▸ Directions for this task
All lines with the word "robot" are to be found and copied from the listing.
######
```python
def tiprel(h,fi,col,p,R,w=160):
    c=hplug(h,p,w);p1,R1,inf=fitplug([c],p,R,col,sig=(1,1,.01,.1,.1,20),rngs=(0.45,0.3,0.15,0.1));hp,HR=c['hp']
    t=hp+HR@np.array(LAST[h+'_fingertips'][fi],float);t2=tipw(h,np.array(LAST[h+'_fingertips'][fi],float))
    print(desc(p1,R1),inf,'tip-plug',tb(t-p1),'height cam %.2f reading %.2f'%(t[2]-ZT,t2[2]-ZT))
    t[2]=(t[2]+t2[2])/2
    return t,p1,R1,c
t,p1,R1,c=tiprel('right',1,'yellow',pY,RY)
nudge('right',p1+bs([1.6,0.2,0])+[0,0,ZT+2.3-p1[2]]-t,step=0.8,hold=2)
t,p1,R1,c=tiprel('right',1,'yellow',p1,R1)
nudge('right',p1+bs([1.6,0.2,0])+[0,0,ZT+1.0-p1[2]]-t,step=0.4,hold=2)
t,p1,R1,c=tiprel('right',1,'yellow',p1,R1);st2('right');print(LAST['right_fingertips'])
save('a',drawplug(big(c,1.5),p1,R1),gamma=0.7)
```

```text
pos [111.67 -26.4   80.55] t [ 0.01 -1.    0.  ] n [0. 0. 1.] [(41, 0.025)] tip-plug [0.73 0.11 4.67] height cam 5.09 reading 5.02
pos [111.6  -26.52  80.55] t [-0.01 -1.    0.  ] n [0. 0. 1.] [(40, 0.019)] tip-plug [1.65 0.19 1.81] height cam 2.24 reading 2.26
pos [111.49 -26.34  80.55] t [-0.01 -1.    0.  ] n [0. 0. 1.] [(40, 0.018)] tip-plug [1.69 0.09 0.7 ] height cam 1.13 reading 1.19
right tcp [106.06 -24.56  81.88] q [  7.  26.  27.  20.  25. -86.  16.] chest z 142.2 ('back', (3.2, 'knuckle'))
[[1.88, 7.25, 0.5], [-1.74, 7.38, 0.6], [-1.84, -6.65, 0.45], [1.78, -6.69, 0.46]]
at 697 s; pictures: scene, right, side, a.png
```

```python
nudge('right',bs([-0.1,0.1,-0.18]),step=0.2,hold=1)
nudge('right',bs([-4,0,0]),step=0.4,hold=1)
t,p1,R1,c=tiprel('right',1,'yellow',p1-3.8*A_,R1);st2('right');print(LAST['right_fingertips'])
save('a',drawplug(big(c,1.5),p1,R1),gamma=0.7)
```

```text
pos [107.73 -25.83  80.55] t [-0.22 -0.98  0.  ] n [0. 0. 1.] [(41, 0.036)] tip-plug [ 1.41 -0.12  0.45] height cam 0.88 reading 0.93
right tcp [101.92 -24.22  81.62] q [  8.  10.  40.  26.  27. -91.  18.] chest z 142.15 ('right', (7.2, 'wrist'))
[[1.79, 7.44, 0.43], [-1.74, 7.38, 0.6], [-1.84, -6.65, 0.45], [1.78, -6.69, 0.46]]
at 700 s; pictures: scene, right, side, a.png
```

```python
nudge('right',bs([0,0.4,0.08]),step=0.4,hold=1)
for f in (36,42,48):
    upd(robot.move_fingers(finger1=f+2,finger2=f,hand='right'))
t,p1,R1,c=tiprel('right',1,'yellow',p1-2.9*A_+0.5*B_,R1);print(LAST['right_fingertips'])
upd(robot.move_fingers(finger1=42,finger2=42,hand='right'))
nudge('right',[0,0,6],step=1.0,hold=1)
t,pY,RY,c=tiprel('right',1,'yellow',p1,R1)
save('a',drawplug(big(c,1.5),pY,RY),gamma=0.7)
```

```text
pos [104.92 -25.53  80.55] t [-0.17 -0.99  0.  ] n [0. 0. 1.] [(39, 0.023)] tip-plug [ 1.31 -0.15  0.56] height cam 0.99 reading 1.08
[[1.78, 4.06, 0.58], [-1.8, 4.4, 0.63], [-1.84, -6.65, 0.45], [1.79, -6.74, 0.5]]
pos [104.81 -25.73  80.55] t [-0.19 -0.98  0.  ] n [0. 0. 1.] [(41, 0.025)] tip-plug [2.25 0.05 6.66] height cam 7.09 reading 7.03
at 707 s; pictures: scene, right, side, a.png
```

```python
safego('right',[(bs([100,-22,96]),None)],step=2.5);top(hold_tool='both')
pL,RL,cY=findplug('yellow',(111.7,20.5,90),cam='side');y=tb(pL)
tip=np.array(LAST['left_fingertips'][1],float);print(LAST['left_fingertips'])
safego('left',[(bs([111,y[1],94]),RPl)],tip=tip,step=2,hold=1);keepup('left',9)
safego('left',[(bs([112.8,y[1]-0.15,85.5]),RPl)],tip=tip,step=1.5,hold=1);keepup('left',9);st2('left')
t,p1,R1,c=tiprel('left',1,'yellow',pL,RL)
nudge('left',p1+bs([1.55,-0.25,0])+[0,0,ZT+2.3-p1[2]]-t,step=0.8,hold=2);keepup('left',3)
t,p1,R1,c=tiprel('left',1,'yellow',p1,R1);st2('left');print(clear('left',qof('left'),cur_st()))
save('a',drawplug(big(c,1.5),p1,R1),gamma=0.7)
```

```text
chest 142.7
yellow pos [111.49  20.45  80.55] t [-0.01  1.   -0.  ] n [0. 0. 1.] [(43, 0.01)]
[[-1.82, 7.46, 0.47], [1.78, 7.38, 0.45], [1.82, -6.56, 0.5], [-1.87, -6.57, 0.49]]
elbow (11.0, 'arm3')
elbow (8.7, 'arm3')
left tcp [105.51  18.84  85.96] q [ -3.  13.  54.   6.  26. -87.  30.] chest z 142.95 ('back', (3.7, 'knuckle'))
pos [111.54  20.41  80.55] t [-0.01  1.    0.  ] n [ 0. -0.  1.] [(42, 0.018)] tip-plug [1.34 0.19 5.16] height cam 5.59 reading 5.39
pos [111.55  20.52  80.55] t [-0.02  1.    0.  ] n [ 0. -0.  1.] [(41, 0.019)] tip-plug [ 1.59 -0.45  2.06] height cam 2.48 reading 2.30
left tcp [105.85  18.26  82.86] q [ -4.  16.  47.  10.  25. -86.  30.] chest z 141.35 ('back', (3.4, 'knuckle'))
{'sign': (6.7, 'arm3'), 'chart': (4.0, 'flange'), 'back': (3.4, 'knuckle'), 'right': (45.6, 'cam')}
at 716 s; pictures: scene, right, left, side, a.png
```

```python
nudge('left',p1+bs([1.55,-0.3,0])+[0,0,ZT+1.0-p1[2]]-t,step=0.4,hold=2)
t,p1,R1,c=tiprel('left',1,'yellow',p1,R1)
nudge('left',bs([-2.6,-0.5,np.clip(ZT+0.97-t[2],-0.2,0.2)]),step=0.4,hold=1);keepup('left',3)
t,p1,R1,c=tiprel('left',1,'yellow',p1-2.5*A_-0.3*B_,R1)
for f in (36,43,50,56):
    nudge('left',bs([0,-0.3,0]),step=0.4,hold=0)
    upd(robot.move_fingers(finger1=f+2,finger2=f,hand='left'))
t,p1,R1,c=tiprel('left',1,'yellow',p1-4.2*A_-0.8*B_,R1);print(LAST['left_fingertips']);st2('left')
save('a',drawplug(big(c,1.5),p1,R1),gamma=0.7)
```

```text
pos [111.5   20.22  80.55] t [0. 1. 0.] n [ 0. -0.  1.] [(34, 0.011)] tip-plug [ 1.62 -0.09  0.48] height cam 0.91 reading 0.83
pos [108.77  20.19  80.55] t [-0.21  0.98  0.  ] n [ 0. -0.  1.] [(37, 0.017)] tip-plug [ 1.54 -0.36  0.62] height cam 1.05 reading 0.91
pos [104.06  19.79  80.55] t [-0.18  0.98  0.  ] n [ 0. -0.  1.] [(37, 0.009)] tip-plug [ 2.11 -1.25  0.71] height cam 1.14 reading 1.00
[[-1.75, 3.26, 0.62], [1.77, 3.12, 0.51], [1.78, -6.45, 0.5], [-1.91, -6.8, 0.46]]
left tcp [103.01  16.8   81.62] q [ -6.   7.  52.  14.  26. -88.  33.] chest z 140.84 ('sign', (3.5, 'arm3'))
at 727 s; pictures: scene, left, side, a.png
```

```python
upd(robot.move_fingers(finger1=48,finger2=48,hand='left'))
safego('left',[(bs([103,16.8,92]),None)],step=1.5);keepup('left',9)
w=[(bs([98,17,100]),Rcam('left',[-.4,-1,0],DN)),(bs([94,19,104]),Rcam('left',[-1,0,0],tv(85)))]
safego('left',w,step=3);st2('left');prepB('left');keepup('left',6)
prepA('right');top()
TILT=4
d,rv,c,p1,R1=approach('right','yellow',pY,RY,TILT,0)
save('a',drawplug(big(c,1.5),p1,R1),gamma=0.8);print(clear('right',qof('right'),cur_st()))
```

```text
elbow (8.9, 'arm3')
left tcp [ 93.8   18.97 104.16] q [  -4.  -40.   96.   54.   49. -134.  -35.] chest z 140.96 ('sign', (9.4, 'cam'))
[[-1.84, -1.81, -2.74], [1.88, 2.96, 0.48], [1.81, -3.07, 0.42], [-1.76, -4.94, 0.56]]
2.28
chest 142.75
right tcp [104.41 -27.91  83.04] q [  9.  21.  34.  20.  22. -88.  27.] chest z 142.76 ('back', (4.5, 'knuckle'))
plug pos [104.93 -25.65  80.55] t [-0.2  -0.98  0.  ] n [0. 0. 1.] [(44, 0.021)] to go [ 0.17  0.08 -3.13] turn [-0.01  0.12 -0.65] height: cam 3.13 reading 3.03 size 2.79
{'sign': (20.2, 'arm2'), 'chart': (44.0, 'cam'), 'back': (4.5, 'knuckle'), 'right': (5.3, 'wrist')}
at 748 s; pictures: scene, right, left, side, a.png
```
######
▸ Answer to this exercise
    upd(robot.move_fingers(finger1=f+2,finger2=f,hand='right'))
upd(robot.move_fingers(finger1=42,finger2=42,hand='right'))
    upd(robot.move_fingers(finger1=f+2,finger2=f,hand='left'))
upd(robot.move_fingers(finger1=48,finger2=48,hand='left'))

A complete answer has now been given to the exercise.